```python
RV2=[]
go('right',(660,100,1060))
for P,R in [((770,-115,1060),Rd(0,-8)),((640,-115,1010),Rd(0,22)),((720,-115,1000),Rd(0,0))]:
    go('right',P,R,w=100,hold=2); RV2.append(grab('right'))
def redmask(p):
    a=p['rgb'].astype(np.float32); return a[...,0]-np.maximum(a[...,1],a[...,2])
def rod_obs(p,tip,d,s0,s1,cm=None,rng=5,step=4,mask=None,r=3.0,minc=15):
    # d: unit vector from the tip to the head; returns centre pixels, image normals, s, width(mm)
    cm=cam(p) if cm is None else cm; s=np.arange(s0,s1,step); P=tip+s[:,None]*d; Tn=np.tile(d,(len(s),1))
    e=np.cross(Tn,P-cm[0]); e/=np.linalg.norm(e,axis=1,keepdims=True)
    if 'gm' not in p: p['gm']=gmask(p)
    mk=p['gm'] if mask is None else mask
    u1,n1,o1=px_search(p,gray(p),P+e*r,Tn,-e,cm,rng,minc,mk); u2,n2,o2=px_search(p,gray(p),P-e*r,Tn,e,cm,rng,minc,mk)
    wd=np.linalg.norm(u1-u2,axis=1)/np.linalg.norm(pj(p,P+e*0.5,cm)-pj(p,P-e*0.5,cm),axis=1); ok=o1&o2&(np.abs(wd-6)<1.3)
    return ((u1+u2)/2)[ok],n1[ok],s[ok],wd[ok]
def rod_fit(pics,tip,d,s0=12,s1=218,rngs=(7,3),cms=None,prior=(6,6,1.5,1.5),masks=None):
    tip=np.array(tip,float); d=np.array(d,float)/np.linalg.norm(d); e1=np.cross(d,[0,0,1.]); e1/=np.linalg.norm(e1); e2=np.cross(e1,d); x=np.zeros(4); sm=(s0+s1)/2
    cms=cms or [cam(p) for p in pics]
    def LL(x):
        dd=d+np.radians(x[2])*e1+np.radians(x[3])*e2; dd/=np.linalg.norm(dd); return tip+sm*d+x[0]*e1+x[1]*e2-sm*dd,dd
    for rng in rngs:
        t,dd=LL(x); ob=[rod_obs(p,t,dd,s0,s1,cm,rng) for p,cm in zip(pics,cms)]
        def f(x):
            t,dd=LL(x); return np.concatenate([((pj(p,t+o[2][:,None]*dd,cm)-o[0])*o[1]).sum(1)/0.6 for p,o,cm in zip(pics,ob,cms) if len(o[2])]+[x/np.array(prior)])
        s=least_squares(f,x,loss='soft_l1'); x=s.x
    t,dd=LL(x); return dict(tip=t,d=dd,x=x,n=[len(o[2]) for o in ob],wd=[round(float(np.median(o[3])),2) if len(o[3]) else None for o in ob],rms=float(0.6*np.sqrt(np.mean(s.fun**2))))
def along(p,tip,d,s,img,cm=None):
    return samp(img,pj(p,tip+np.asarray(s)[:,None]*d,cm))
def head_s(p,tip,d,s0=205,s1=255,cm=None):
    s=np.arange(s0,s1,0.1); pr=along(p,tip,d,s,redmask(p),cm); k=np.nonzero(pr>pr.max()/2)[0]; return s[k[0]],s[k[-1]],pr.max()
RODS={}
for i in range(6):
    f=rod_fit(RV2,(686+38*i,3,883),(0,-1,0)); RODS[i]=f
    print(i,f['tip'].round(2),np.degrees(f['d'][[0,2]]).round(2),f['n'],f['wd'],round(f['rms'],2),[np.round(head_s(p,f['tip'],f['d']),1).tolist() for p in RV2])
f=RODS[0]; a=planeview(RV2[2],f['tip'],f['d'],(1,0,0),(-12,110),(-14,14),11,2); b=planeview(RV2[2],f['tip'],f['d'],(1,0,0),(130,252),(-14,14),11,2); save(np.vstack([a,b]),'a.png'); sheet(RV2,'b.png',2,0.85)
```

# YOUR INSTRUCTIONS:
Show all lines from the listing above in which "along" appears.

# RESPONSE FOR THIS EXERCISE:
def along(p,tip,d,s,img,cm=None):
    s=np.arange(s0,s1,0.1); pr=along(p,tip,d,s,redmask(p),cm); k=np.nonzero(pr>pr.max()/2)[0]; return s[k[0]],s[k[-1]],pr.max()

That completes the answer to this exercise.